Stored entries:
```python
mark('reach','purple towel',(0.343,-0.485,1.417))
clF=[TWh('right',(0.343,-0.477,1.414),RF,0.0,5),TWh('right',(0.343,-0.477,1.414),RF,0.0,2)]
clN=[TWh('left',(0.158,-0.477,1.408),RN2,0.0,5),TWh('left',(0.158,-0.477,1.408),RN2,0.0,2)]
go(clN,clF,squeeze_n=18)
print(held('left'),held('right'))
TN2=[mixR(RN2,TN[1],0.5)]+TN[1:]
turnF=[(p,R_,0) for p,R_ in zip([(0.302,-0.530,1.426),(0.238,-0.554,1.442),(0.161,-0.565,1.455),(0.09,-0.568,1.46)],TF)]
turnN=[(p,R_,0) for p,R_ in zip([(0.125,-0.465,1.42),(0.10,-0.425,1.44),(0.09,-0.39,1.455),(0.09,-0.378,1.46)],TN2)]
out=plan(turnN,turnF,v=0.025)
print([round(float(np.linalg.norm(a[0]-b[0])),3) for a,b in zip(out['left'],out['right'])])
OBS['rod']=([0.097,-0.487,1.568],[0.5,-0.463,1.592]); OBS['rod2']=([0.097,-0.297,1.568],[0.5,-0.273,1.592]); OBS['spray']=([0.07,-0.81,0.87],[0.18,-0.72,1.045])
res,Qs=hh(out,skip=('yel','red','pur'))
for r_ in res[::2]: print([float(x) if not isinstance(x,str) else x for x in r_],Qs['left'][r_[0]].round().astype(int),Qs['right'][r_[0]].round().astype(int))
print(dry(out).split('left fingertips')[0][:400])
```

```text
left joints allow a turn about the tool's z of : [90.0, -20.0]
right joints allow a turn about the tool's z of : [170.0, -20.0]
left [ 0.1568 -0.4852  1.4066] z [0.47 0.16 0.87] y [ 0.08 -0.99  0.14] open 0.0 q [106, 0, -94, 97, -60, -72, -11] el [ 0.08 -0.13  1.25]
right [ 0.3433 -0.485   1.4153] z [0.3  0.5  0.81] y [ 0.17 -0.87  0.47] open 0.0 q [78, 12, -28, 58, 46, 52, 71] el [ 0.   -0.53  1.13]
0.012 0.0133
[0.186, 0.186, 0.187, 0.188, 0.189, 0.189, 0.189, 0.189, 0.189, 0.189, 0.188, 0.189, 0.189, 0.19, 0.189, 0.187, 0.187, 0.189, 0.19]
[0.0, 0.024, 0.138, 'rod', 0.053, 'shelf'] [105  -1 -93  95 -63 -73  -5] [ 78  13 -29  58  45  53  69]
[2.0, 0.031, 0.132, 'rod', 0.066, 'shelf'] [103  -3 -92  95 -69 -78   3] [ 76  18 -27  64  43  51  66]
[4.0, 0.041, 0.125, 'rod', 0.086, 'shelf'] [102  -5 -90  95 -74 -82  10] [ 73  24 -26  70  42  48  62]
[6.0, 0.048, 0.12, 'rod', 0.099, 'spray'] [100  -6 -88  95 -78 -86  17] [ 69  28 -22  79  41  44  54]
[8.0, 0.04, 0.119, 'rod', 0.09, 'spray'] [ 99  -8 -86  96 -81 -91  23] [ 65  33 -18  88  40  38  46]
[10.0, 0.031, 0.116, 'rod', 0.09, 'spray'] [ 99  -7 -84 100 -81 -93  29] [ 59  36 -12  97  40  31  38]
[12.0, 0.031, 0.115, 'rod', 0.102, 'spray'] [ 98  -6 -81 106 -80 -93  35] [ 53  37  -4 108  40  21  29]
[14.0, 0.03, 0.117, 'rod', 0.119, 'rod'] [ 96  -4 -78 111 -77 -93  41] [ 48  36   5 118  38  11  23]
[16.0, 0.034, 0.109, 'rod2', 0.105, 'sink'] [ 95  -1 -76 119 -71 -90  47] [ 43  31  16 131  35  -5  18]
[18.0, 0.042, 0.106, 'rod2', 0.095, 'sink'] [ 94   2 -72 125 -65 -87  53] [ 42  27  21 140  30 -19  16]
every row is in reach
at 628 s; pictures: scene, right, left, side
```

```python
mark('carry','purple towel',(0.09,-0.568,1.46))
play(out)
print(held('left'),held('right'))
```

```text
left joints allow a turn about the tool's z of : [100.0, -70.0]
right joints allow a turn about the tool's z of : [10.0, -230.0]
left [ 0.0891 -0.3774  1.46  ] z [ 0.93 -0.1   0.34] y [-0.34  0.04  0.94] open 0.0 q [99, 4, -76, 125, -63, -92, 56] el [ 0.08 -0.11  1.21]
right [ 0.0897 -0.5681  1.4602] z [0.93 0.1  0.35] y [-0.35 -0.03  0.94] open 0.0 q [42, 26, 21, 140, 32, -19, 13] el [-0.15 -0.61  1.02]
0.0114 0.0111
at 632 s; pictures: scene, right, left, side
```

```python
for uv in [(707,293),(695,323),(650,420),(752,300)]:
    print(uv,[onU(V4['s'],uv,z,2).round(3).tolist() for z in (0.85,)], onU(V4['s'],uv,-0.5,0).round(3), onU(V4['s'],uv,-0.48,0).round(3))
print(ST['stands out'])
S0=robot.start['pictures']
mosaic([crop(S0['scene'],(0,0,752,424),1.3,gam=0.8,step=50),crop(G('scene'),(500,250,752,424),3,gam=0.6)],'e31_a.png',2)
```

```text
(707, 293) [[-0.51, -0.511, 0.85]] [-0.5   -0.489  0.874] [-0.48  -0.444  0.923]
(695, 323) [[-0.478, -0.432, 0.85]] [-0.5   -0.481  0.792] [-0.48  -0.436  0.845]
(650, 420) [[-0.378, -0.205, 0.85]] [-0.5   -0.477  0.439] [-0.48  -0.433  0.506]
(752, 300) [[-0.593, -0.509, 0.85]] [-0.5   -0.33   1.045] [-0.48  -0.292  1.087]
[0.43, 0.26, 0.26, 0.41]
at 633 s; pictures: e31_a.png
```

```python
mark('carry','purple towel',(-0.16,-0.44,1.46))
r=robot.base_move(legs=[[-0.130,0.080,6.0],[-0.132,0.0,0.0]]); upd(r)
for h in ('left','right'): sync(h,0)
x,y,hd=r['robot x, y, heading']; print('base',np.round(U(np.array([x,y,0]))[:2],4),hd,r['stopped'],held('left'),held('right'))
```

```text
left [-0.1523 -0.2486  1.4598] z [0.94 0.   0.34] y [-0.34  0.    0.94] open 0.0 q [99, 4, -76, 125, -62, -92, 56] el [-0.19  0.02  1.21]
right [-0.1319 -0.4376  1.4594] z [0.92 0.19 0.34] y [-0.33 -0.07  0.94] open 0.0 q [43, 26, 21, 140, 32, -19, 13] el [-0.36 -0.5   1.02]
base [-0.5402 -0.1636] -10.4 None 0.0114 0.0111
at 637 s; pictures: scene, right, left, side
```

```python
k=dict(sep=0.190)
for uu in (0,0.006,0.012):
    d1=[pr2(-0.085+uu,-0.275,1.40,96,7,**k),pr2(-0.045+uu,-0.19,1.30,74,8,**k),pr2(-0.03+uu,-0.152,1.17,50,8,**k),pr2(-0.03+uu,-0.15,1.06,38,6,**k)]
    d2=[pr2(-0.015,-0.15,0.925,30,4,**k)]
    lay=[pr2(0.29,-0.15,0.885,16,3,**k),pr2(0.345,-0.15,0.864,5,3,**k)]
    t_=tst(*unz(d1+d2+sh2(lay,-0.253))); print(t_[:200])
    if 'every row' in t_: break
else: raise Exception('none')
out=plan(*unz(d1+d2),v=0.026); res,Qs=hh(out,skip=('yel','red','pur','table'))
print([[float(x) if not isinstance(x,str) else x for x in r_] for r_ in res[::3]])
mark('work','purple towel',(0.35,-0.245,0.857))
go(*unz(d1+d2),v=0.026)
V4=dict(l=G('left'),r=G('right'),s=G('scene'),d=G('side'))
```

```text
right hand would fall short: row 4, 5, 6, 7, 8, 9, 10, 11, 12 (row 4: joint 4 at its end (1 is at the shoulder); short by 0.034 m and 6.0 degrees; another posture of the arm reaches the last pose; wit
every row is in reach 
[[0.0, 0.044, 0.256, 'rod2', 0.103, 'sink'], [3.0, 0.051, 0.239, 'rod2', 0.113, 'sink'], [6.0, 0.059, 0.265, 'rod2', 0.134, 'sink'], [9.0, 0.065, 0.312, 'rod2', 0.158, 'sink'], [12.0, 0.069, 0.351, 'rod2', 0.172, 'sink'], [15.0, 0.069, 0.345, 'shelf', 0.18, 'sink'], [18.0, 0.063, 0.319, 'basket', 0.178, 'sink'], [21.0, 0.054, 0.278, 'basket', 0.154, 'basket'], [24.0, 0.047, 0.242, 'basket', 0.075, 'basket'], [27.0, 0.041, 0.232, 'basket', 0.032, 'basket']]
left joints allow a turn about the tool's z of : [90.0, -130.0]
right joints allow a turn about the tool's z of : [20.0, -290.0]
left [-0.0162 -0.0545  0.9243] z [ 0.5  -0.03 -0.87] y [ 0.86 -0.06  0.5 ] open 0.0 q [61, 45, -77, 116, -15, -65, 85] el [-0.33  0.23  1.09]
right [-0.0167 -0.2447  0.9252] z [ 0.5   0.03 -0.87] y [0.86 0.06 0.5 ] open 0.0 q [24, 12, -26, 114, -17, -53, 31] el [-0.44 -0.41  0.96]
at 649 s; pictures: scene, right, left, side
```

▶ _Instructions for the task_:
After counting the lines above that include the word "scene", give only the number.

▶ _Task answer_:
6